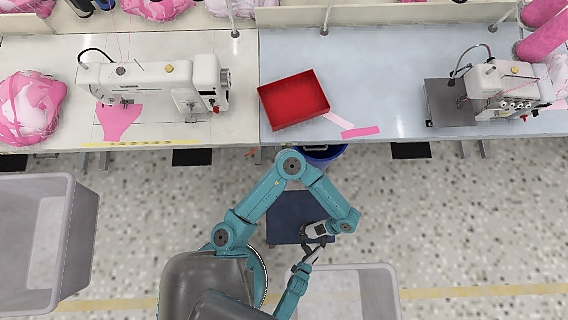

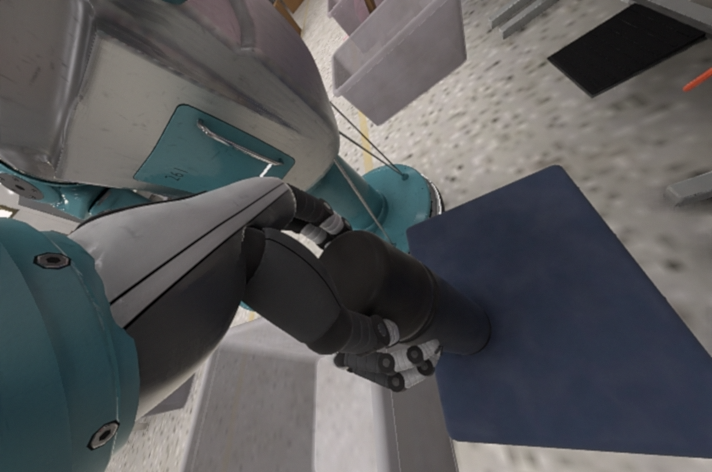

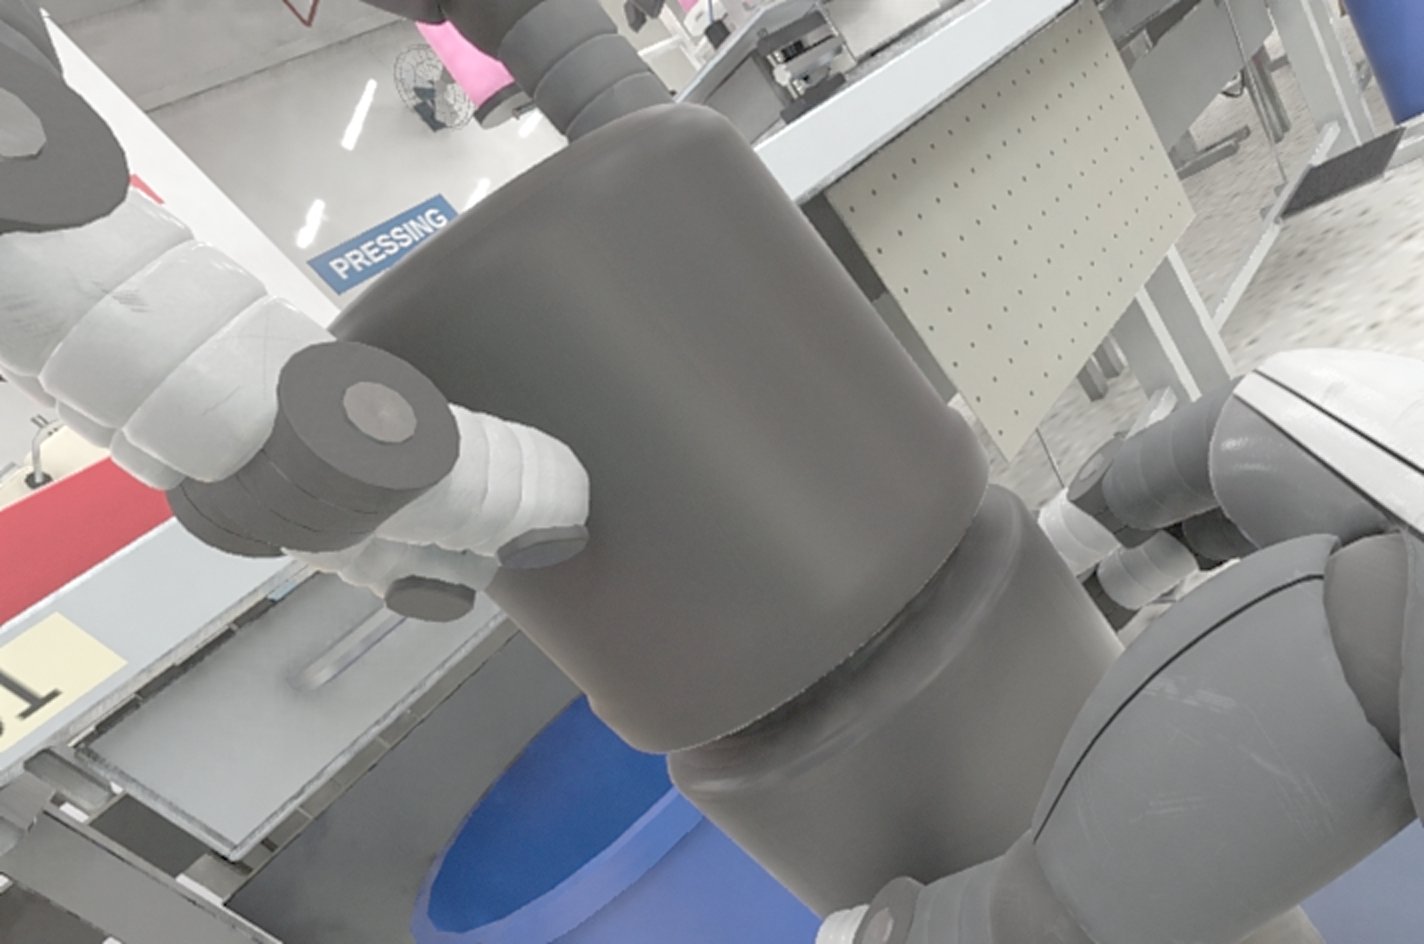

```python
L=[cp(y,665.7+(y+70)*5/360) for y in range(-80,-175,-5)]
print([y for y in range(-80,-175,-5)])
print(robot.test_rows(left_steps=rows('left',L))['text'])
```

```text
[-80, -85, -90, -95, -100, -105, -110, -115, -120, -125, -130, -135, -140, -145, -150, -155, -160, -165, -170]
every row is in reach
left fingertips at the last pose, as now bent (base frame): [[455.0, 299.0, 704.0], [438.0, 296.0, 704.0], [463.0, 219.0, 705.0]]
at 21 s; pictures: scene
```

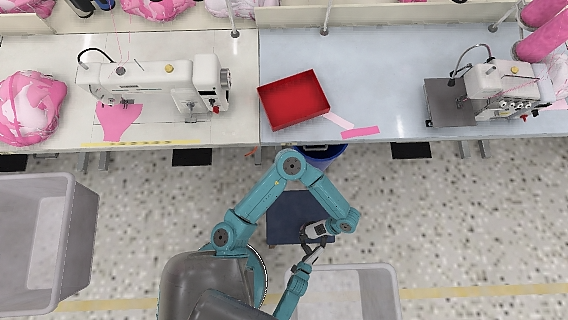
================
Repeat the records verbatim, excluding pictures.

```python
L=[cp(y,665.7+(y+70)*5/360) for y in range(-80,-175,-5)]
print([y for y in range(-80,-175,-5)])
print(robot.test_rows(left_steps=rows('left',L))['text'])
```

```text
[-80, -85, -90, -95, -100, -105, -110, -115, -120, -125, -130, -135, -140, -145, -150, -155, -160, -165, -170]
every row is in reach
left fingertips at the last pose, as now bent (base frame): [[455.0, 299.0, 704.0], [438.0, 296.0, 704.0], [463.0, 219.0, 705.0]]
at 21 s; pictures: scene
```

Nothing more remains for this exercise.